Elle nagea jusqu’à l’arracher de la vase, en se doutant bien qu’il se passerait quelque chose, les sens en alerte. Elle l’agrippa. Mais l’objet, au contact de sa main, était devenu lourd, pesant, enflait, dégageait autour de lui  un nuage de débris. Elle n’arrivait plus à le lâcher. Elle se sentit en danger de se noyer. De la pointe de ses pieds, elle traça un cercle sur le fond et incanta mentalement implorant l’aide des algues et des tous petits poissons pour soutenir et remonter le fardeau. Tout se passa très rapidement, des profusions d’algues apparurent et tirèrent l’objet tandis que les nageoires d’argent le guidaient vers la rive. Helga se retrouva sur la rive, emmêlée dans des guirlandes vertes, à quatre pattes, soufflant et crachant. Quelques torches s’étaient allumées et Margrit s’était assise à ses côtés, l’aidant à se remettre d’aplomb.
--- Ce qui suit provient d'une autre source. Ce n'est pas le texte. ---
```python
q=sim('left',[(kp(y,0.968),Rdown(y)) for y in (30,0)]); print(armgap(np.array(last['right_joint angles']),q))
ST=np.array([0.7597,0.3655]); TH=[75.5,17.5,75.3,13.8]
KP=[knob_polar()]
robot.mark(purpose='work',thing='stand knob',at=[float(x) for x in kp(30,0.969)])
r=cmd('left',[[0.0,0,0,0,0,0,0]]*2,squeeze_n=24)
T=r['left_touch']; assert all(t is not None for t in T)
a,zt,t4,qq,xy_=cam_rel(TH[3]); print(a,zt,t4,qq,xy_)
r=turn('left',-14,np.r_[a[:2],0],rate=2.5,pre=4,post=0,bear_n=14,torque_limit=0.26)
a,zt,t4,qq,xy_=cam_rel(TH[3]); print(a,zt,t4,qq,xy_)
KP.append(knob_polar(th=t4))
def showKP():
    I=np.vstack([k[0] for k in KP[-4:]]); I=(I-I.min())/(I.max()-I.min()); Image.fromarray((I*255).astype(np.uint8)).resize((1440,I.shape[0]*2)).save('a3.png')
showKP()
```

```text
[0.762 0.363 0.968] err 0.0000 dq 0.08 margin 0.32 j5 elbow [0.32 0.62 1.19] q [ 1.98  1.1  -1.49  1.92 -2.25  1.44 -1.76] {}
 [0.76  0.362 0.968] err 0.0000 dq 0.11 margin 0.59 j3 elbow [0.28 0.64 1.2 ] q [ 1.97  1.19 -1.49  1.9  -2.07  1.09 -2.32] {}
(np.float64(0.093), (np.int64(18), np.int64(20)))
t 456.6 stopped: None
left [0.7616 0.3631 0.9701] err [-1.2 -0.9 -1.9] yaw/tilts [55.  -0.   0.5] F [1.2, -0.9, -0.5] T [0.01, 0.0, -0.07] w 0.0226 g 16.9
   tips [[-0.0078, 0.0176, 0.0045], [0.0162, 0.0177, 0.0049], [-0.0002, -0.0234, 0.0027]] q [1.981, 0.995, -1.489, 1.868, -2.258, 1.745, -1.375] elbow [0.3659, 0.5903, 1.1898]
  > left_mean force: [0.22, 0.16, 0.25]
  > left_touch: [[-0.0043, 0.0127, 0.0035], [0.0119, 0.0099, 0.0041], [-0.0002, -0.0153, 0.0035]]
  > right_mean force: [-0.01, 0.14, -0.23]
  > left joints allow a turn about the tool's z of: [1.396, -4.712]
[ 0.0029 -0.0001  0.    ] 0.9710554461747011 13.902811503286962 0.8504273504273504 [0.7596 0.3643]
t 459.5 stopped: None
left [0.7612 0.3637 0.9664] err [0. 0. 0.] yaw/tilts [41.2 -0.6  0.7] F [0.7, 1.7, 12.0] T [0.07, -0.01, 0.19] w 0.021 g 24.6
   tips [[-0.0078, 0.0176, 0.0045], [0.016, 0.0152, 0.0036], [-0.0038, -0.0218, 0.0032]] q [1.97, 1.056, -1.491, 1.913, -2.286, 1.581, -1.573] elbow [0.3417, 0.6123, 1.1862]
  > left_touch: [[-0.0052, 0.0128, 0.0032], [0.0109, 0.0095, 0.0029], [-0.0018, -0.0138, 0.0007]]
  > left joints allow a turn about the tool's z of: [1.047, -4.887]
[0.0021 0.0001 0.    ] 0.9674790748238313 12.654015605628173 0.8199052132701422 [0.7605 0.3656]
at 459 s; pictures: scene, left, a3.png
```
C’est la sensation de froid à la main droite qui la fit regarder ce qu’elle tenait : un chaudron d’un bon mètre de hauteur, en acier brillant, peut-être du cuivre, mais alors, doré, brillant, du vermeil peut-être … des bas-reliefs en ornaient les flancs : des signes géométriques enchevêtrés, des runes, des lunes, des étoiles, des soleils, des animaux, courant sur le rebord. Ce chaudron était magnifique. Le déplaçant encore de quelques mètres en grimaçant de douleur, Helga plaça quelques branches sèches sous sa base et commença à chauffer l’eau qui s’y trouvait encore. Des motifs du chaudron brillèrent à la chaleur du feu de bois. Föld, ég, víz,  tűz chantonnait doucement Helga en remuant sa soupe de vase et en se réchauffant, enmitoufflée dans les couvertures qu’avaient apportées les autres convives. Les chants et les conversations se turent progressivement. Une silhouette blanche approchait doucement dans sa barque. Margrit remplit un bol et le tendit à sa protégée, qui, malgré sa répugnance à retourner dans l’eau glacée, l’apporta à l’arrivante. Celle-ci absorba le contenu du puis, plongeant sa main dans la barque, en sortir une couronne de fleurs, qu’elle déposa sur la chevelure encore humide d’Helga. Comme un parfum de verveine…

Qui se posa doucement sur la tombe de sa mère le lendemain, accompagné du bruissement doux des bruyères. Helga avait baillé pendant une bonne partie de la messe.